August 03, 2011

Dear God..Why Does This Crap Happen?


Well, there you go.


My last paycheck was...small.

There was an odd and rather mysterious deduction. I did a bit of research and it seems I owe the city of Portsmouth nearly 700 dollars in personal property taxes.
Taxes on my mobile home.
The mobile home in Newport News (a different City) that was destroyed in hurricane Ida nearly THREE YEARS AGO.
This is not the first time I've had this argument with the city. I had it in the spring of 2010 and again earlier this year. Both times I convinced them via the insurance papers that the trailer was no longer around. This is not sufficient this time as they will not make any adjustments to what the DMV says is in my possession. The DMV is requiring all sorts of paperwork from Newport News to prove the nonexistence of the trailer.

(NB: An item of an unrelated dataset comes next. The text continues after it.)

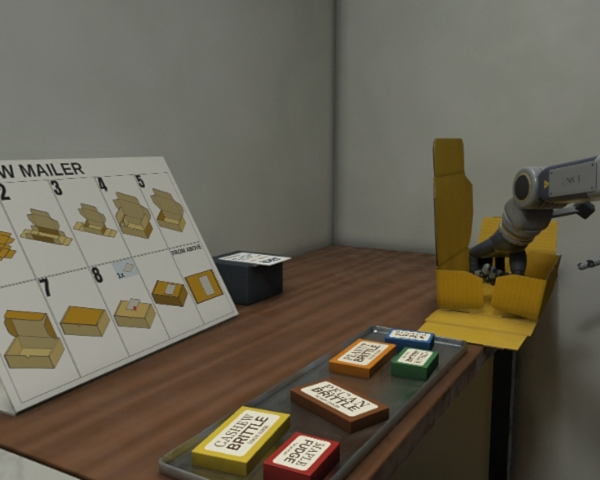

I should have this resolved by Friday, but damn, this is annoying. A garnishment, even one that is unjustified plays havoc with ones credit. Tuition is coming due soon. The various medical bills from earlier in the year left me with less than 50 bucks to my name at the end of May and it has been a chore to save enough over he last 2 months to have my tuition for this semester...this is a bad time for the monies to be disappearing.

In other news...

I'm getting everything in order for next semester, which starts in 3 and a half weeks. I will be attempting to test into the next Japanese Class and to that end I am cramming.

I've also been dealing with my arch nemesis: a ruthless mega-corporation known as Follet. This heartless entity was, last week, shipping vast quantities of 55-65 pound boxes that need to be unloaded and sorted by a certain UPS employee in 100 degree heat. Within those boxes are college textbooks that are unpacked, shelved and this week Follet sold them to said individual at exorbitant prices. I swear..I don't think the people that work at Follet are even human!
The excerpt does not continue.